Consider the following problem:
\begin{equation} \begin{aligned} P:= \min_{x_1,x_2} & f(x_1,x_2) \\\text{s.t. } x_1x_2 &\leq 1,\\ -10x_1-x_2 &\leq -6,\\ x_1 &\in [0,1.5],\\ x_2 &\in [1,4]. \end{aligned} \end{equation}
The feasible region for this problem corresponds to the red area in Figure 1, denoted as \Omega.
Notice that although the range of the variable x_1 is originally [0,1.5], the feasible region in the figure only admits values of x_1 between 0.2 and 1 (red dashed lines in Figure 1). Knowing this, it is then logical to change the bounds of x in the original problem from x_1 \in [0,1.5] to x_1 \in [0.2,1] (i.e., tightening the bounds of x_1).
This change will make other calculations and techniques used by Octeract Engine more effective (e.g., relaxations and branching).
In general, for a problem \min_{x \in \Omega} f(x) we would like to find the tightest bounds for each variable x_i, i.e., find the lower bound l_i^\star = \min_{x \in \Omega} x_i, and upper bound u_i^\star = \max_{x \in \Omega} x_i.

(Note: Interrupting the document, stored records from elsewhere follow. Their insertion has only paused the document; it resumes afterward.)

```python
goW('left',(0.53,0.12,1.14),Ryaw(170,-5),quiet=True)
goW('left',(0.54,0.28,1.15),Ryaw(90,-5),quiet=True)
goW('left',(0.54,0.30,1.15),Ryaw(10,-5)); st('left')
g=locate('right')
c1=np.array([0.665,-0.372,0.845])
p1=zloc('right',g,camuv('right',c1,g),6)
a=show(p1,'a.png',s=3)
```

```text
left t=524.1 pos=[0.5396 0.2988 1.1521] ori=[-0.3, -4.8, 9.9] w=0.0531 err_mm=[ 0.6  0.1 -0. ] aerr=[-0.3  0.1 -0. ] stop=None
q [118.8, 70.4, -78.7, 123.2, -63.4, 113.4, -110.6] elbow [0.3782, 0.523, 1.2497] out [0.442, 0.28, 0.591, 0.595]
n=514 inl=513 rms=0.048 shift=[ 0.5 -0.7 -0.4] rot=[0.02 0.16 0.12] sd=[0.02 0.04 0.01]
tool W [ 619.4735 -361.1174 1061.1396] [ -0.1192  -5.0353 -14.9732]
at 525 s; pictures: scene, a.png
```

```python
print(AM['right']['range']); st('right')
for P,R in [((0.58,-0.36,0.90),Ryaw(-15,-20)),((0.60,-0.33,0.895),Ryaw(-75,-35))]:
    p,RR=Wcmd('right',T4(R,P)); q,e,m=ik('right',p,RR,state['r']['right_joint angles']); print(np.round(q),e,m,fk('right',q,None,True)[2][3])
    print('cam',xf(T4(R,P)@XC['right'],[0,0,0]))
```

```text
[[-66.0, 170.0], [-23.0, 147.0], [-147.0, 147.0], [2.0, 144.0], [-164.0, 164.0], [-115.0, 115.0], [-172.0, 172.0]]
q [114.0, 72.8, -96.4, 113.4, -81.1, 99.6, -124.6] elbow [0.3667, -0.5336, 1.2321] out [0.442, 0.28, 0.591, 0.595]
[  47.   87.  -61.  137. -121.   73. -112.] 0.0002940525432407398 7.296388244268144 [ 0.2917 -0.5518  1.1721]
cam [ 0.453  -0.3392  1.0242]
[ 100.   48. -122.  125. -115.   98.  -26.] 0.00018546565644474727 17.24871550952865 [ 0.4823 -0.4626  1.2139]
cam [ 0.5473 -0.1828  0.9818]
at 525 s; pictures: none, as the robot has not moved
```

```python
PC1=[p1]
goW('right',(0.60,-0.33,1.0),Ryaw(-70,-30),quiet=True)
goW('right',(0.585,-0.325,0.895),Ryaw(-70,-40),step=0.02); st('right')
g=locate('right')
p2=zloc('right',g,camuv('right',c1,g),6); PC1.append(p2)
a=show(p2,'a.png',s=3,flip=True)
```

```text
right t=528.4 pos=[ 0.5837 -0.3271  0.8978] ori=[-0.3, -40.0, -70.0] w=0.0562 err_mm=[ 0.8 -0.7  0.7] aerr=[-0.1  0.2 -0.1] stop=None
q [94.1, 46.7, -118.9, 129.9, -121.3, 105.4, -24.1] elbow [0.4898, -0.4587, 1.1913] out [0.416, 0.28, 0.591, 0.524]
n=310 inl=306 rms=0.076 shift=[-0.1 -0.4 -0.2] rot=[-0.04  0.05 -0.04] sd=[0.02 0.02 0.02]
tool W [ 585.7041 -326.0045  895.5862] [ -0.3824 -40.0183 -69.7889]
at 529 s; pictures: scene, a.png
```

However, unlike our previous example, it is not easy to solve the problems \min_{x \in \Omega} x_i and \max_{x \in \Omega} x_i, and a different approach is required. Feasibility based bounds tightening (FBBT) , Optimisation based bounds tightening (OBBT) and Constraint propagation (CP), are some of the algorithmic techniques implemented in Octeract Engine to approach this important task.